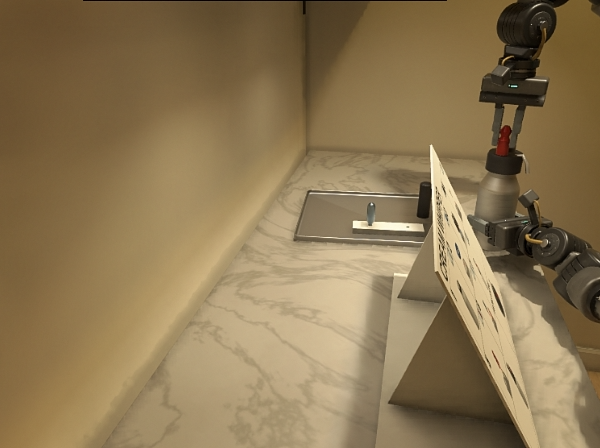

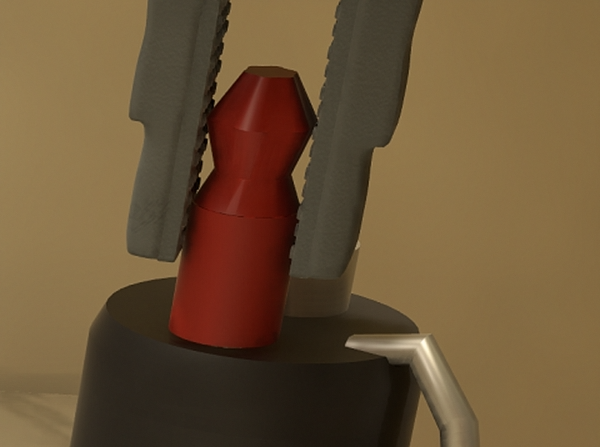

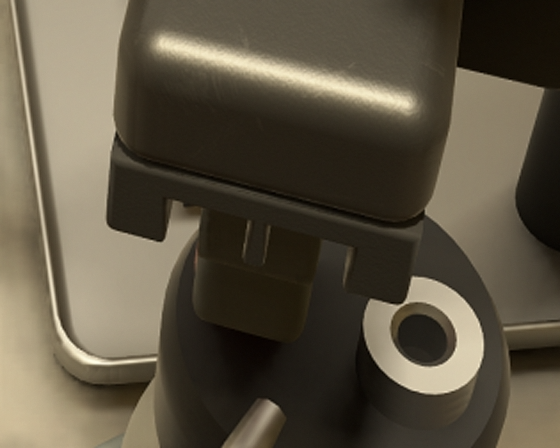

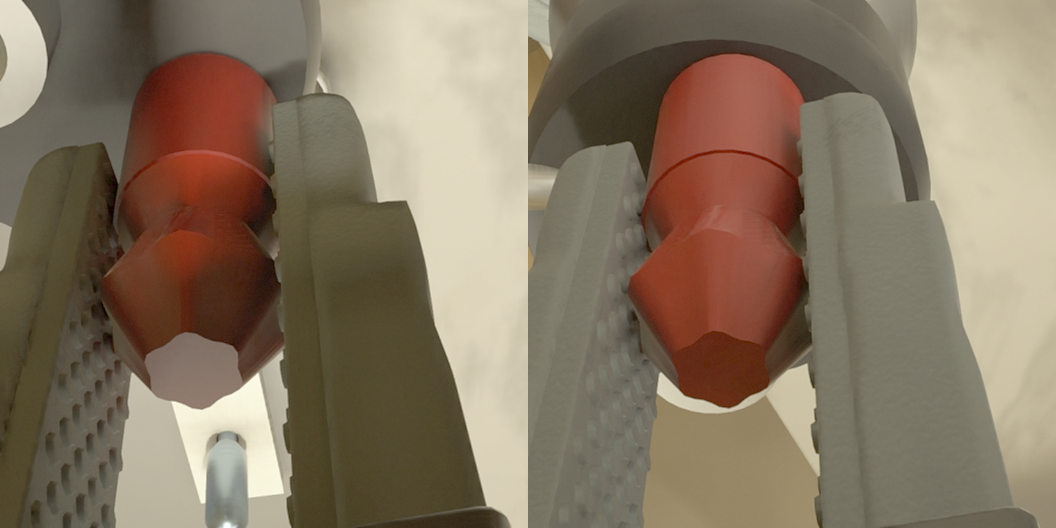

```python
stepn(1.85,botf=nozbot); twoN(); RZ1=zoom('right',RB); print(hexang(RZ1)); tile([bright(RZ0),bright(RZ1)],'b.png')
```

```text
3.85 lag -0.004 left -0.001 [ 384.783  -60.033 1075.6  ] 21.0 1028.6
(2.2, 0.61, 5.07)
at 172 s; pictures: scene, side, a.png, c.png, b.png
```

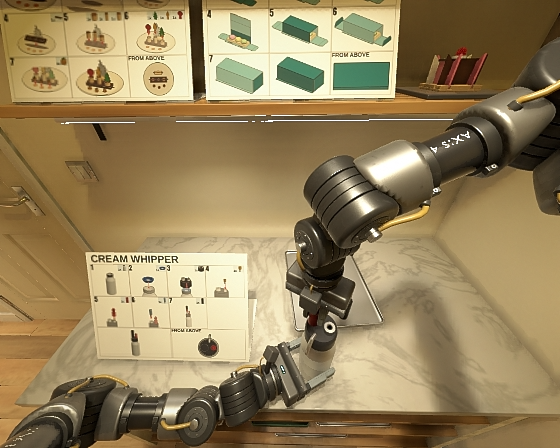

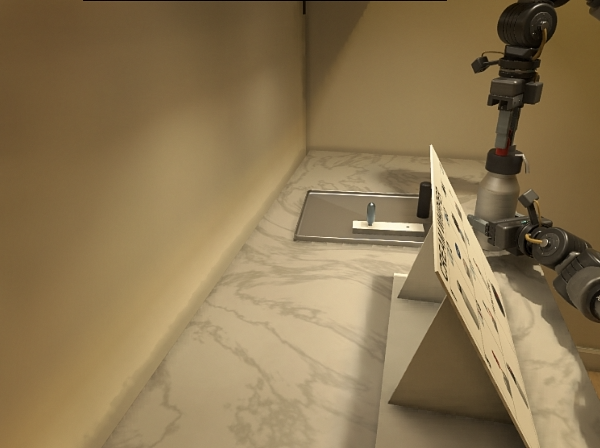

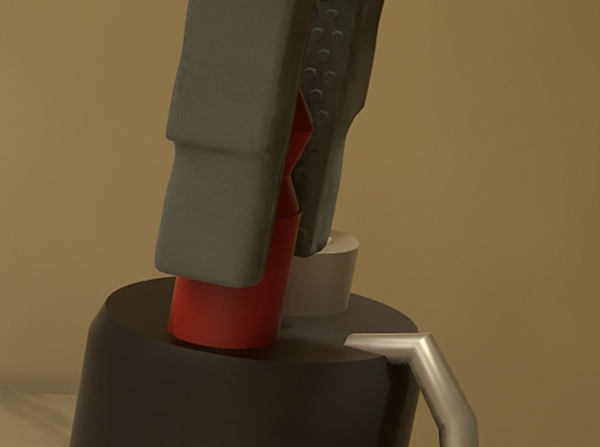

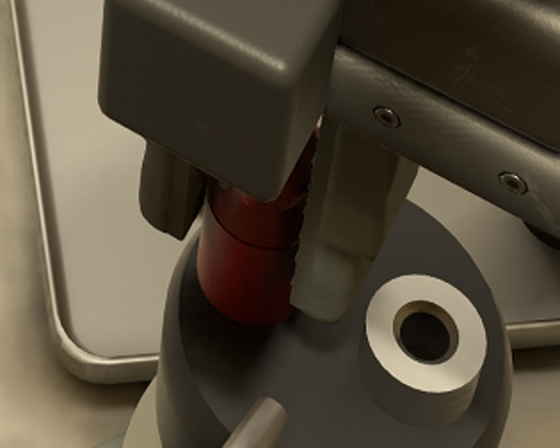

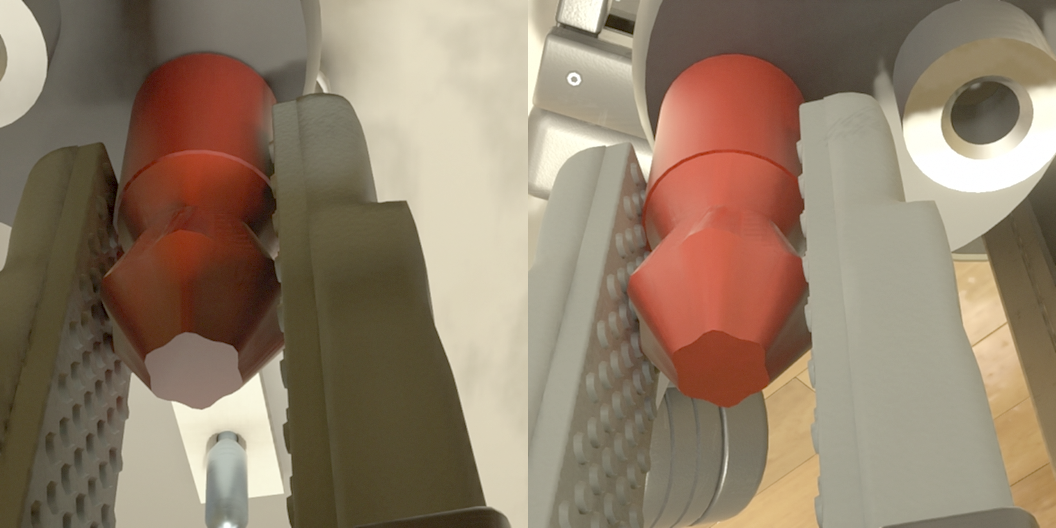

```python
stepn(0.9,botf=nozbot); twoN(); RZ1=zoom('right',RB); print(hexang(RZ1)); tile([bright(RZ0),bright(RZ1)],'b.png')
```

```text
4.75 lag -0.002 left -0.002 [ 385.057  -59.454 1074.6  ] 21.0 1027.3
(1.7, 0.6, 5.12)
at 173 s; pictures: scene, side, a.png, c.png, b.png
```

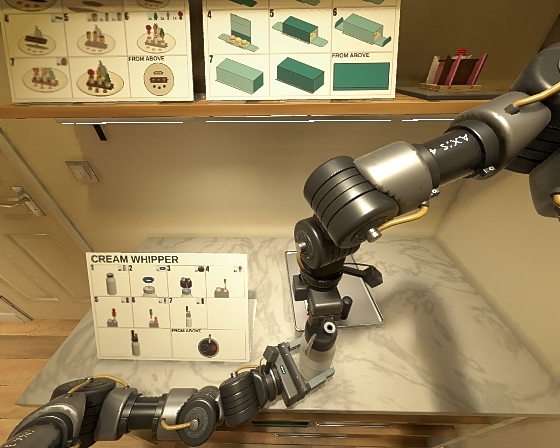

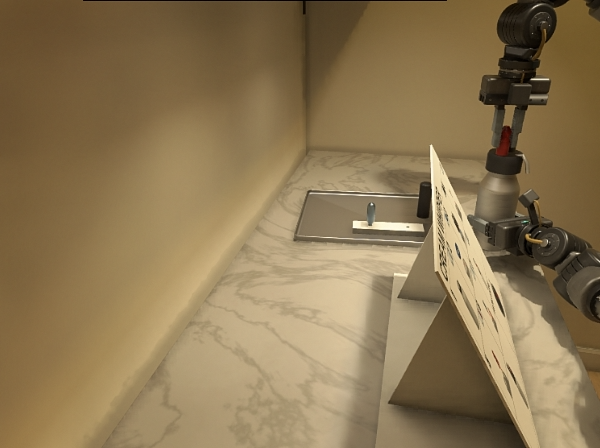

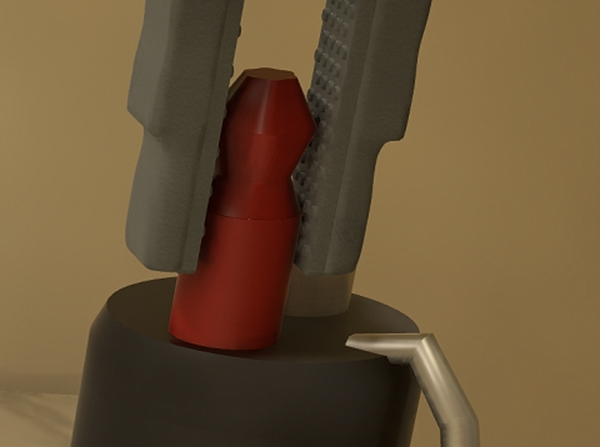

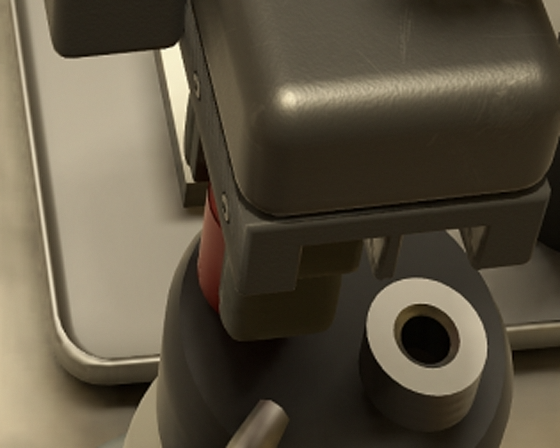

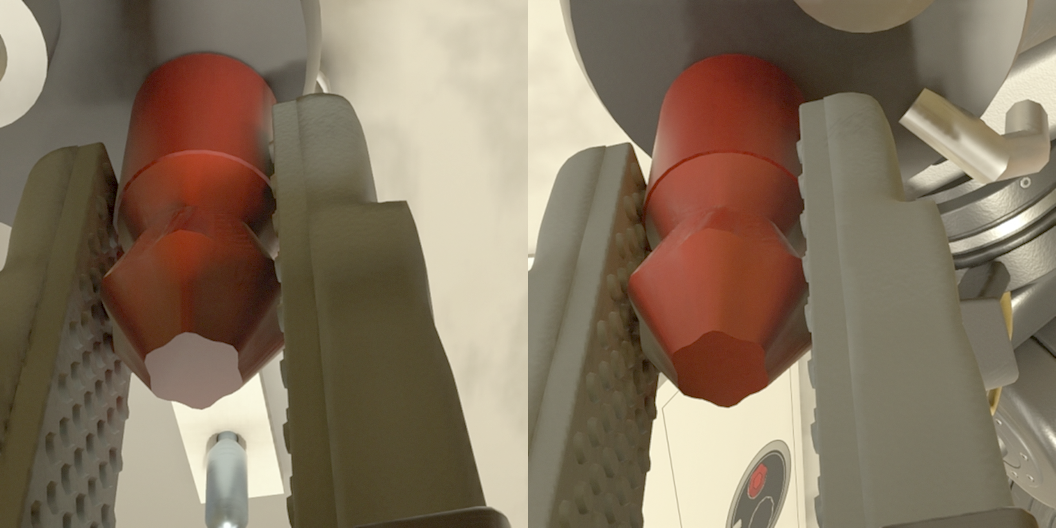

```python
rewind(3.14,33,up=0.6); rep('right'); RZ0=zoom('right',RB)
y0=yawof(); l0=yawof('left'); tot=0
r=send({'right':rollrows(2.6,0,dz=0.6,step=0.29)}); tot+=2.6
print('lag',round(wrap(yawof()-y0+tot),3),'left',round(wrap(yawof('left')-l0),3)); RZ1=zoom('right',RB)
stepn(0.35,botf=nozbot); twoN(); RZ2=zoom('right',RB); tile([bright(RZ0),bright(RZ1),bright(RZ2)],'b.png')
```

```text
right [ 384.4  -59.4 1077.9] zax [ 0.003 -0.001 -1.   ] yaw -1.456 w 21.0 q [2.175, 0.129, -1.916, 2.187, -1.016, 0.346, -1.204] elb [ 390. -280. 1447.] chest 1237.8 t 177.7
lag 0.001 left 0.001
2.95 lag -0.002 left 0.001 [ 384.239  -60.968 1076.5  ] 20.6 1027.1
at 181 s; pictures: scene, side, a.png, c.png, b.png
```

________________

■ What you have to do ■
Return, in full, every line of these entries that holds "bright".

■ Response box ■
stepn(1.85,botf=nozbot); twoN(); RZ1=zoom('right',RB); print(hexang(RZ1)); tile([bright(RZ0),bright(RZ1)],'b.png')
stepn(0.9,botf=nozbot); twoN(); RZ1=zoom('right',RB); print(hexang(RZ1)); tile([bright(RZ0),bright(RZ1)],'b.png')
stepn(0.35,botf=nozbot); twoN(); RZ2=zoom('right',RB); tile([bright(RZ0),bright(RZ1),bright(RZ2)],'b.png')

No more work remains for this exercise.